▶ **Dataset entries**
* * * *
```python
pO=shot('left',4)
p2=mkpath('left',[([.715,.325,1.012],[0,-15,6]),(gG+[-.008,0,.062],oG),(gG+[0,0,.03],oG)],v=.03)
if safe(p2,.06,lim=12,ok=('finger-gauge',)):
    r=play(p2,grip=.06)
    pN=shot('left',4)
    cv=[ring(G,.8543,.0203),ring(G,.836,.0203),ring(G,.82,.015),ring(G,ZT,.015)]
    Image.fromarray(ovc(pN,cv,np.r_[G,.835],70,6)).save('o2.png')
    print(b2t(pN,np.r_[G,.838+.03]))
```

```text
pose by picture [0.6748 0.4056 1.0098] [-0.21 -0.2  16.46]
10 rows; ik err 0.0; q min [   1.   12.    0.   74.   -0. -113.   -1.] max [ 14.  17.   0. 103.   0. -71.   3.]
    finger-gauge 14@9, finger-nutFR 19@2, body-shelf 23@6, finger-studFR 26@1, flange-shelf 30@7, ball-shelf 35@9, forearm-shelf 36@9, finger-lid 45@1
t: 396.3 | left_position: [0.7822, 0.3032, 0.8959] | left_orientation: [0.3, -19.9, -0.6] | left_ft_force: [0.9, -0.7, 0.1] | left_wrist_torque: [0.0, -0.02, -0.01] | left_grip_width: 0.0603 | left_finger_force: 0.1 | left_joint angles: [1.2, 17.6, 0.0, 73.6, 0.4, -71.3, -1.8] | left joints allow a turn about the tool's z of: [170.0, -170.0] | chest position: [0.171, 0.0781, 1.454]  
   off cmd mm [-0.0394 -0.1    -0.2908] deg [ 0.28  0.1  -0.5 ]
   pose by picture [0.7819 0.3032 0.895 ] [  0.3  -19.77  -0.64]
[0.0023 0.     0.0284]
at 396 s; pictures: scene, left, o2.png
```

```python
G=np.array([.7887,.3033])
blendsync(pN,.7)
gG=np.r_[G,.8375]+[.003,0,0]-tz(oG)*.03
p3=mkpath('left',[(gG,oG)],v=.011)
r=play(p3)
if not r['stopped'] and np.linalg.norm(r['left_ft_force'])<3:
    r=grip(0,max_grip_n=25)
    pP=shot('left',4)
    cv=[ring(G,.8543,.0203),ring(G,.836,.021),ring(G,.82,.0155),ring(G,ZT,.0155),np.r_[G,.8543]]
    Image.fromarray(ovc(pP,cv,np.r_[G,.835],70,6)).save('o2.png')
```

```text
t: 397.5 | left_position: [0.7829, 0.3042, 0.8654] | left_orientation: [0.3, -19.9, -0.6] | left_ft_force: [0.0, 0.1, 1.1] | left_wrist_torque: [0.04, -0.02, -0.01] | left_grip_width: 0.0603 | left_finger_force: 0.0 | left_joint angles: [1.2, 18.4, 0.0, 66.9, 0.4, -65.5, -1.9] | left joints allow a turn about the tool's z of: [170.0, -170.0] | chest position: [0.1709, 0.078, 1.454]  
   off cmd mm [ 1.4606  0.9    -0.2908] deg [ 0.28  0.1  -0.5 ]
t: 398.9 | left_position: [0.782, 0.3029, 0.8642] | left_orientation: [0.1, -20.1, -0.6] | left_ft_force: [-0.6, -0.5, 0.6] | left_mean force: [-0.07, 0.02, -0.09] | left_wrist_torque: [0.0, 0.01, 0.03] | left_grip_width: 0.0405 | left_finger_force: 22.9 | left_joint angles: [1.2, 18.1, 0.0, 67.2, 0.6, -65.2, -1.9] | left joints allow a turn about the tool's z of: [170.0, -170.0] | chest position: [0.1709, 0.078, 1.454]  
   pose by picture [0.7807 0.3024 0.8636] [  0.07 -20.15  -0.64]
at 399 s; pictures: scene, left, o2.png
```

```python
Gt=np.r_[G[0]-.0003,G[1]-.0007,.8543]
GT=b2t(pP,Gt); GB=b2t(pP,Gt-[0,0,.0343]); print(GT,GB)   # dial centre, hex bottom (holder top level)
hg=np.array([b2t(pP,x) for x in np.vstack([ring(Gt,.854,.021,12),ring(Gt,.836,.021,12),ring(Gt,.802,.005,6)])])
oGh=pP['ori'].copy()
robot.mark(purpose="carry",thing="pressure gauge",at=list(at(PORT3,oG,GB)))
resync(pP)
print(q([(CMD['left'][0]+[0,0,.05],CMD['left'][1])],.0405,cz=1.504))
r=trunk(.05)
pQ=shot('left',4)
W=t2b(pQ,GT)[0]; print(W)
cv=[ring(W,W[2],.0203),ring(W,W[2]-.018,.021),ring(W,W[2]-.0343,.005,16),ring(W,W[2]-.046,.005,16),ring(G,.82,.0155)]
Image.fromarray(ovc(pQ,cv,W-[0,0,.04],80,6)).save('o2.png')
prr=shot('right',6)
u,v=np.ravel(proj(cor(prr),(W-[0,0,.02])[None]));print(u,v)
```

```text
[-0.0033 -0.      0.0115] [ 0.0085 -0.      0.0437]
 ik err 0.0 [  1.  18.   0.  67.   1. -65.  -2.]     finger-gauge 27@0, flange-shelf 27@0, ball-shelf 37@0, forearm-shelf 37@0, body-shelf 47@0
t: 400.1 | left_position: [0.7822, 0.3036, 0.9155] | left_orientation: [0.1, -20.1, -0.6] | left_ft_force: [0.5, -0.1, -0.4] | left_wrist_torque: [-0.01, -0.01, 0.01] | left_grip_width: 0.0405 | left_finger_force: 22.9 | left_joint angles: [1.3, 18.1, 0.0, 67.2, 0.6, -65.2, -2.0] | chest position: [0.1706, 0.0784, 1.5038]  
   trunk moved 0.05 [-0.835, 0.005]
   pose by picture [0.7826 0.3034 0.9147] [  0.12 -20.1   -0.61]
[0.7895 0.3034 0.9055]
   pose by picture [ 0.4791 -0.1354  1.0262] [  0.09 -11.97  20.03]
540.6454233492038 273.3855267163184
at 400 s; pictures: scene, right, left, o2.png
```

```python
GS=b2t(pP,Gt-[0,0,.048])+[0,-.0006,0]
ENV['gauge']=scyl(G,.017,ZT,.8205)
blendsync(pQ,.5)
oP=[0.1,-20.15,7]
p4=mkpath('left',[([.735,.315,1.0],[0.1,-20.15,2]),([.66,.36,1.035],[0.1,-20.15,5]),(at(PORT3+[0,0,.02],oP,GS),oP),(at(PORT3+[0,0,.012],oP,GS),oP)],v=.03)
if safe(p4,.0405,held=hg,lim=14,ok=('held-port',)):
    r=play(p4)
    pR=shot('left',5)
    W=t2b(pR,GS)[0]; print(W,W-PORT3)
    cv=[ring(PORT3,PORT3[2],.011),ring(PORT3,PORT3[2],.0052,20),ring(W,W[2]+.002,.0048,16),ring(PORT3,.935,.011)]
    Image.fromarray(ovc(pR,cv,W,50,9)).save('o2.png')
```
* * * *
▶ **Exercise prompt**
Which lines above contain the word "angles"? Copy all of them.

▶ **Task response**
t: 396.3 | left_position: [0.7822, 0.3032, 0.8959] | left_orientation: [0.3, -19.9, -0.6] | left_ft_force: [0.9, -0.7, 0.1] | left_wrist_torque: [0.0, -0.02, -0.01] | left_grip_width: 0.0603 | left_finger_force: 0.1 | left_joint angles: [1.2, 17.6, 0.0, 73.6, 0.4, -71.3, -1.8] | left joints allow a turn about the tool's z of: [170.0, -170.0] | chest position: [0.171, 0.0781, 1.454]  
t: 397.5 | left_position: [0.7829, 0.3042, 0.8654] | left_orientation: [0.3, -19.9, -0.6] | left_ft_force: [0.0, 0.1, 1.1] | left_wrist_torque: [0.04, -0.02, -0.01] | left_grip_width: 0.0603 | left_finger_force: 0.0 | left_joint angles: [1.2, 18.4, 0.0, 66.9, 0.4, -65.5, -1.9] | left joints allow a turn about the tool's z of: [170.0, -170.0] | chest position: [0.1709, 0.078, 1.454]  
t: 398.9 | left_position: [0.782, 0.3029, 0.8642] | left_orientation: [0.1, -20.1, -0.6] | left_ft_force: [-0.6, -0.5, 0.6] | left_mean force: [-0.07, 0.02, -0.09] | left_wrist_torque: [0.0, 0.01, 0.03] | left_grip_width: 0.0405 | left_finger_force: 22.9 | left_joint angles: [1.2, 18.1, 0.0, 67.2, 0.6, -65.2, -1.9] | left joints allow a turn about the tool's z of: [170.0, -170.0] | chest position: [0.1709, 0.078, 1.454]  
t: 400.1 | left_position: [0.7822, 0.3036, 0.9155] | left_orientation: [0.1, -20.1, -0.6] | left_ft_force: [0.5, -0.1, -0.4] | left_wrist_torque: [-0.01, -0.01, 0.01] | left_grip_width: 0.0405 | left_finger_force: 22.9 | left_joint angles: [1.3, 18.1, 0.0, 67.2, 0.6, -65.2, -2.0] | chest position: [0.1706, 0.0784, 1.5038]  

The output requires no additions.